The spontaneous assembly of nanoscale building blocks into continuous semi-permeable membranes is a key requirement for the structuration of synthetic protocells. Engineering the functionality and programmability of these building units provides a step towards more complex cell-like entities with adaptive membrane properties. Inspired by the central role of protein (lectin)-carbohydrate interactions in cellular recognition and adhesion, we fabricate semi-permeable polysaccharide-polymer microcapsules (polysaccharidosomes) with intrinsic lectin-binding properties.
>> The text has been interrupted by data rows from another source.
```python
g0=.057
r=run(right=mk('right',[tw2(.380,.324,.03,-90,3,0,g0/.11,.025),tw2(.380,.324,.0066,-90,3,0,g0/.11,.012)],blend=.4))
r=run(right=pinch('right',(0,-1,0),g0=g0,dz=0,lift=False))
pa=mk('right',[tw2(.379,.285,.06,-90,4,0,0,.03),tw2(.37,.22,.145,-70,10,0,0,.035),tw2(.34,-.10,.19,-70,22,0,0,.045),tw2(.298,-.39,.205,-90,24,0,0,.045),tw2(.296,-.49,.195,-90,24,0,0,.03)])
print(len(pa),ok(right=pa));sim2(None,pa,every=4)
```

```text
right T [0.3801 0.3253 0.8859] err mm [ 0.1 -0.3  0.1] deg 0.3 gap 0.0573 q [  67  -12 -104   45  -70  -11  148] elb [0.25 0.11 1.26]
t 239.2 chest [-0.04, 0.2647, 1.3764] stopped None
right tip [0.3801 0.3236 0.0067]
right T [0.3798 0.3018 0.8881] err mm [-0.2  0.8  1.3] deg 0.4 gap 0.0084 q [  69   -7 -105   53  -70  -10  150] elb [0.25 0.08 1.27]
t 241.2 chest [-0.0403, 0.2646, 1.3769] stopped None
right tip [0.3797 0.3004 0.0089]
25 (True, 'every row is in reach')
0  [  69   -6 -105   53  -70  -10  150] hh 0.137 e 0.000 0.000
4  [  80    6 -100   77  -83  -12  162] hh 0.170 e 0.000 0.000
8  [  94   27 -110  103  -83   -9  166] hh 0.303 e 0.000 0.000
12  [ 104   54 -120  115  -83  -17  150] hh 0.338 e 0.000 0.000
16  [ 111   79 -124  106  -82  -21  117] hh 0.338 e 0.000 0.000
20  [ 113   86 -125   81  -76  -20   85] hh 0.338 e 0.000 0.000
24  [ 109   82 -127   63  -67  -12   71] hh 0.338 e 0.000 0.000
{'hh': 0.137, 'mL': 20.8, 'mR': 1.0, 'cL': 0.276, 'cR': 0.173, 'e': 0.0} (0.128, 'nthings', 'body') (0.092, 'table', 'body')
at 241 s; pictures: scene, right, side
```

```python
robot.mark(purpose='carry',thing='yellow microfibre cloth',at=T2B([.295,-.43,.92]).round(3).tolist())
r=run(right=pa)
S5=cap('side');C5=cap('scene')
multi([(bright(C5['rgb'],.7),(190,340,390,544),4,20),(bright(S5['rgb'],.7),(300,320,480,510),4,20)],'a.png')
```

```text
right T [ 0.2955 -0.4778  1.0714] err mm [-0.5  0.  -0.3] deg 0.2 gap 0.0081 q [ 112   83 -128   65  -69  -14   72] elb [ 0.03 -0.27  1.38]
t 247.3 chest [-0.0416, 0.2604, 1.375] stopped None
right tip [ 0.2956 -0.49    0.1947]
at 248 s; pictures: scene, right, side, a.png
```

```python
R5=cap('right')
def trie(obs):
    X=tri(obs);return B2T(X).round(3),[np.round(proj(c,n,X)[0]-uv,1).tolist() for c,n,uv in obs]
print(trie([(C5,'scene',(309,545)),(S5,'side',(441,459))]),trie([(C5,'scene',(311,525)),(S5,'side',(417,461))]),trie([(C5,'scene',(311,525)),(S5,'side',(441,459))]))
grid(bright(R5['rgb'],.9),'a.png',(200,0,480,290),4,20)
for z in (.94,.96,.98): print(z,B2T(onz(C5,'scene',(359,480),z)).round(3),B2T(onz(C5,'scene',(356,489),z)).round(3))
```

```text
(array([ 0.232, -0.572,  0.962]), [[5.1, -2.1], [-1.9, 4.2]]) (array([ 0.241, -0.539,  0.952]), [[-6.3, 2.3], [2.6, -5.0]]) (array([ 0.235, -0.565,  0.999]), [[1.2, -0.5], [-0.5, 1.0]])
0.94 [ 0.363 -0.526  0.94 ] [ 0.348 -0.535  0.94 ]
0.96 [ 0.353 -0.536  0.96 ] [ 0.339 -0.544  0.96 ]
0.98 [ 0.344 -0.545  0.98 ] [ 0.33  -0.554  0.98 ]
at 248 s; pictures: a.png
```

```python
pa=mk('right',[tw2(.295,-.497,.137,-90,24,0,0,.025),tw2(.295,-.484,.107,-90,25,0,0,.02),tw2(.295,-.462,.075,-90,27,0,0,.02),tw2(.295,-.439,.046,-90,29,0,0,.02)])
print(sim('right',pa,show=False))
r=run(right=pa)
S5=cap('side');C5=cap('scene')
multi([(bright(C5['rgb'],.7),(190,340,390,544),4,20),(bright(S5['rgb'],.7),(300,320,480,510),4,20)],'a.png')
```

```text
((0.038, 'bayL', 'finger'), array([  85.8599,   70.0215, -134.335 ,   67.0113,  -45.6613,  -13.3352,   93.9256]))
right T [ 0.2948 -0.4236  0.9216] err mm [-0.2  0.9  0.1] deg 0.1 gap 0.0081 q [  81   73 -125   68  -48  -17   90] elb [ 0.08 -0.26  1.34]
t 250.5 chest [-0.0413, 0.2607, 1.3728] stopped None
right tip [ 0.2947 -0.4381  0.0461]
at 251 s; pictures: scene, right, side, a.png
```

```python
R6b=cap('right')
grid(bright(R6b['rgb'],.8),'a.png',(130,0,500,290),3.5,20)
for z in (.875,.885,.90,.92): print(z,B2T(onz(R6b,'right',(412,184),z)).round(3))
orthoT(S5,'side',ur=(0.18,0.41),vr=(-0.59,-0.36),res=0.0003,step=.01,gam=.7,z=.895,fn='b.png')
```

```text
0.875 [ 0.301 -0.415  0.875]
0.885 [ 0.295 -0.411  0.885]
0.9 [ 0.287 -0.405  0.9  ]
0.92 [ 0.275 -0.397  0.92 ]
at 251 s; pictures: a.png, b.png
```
We employ amphiphilic polysaccharide-polymer membrane building blocks endowed with intrinsic bio-orthogonal lectin-glycan recognition sites to facilitate the reversible non-covalent docking of functionalized polymer or zeolitic nanoparticles on the polysaccharidosomes. We show that the programmed attachment of enzyme-loaded nanoparticles gives rise to a membrane-gated spatially localized cascade reaction within the protocells due to the thermoresponsiveness of the polysaccharidosome membrane, and demonstrate that extended closely packed networks are produced via reversible lectin-mediated adhesion between the protocells. Our results provide a step towards nanoscale engineering of bioinspired cell-like materials and could have longer term applications in synthetic virology, protobiology and micro-biosensor and micro-bioreactor technologies.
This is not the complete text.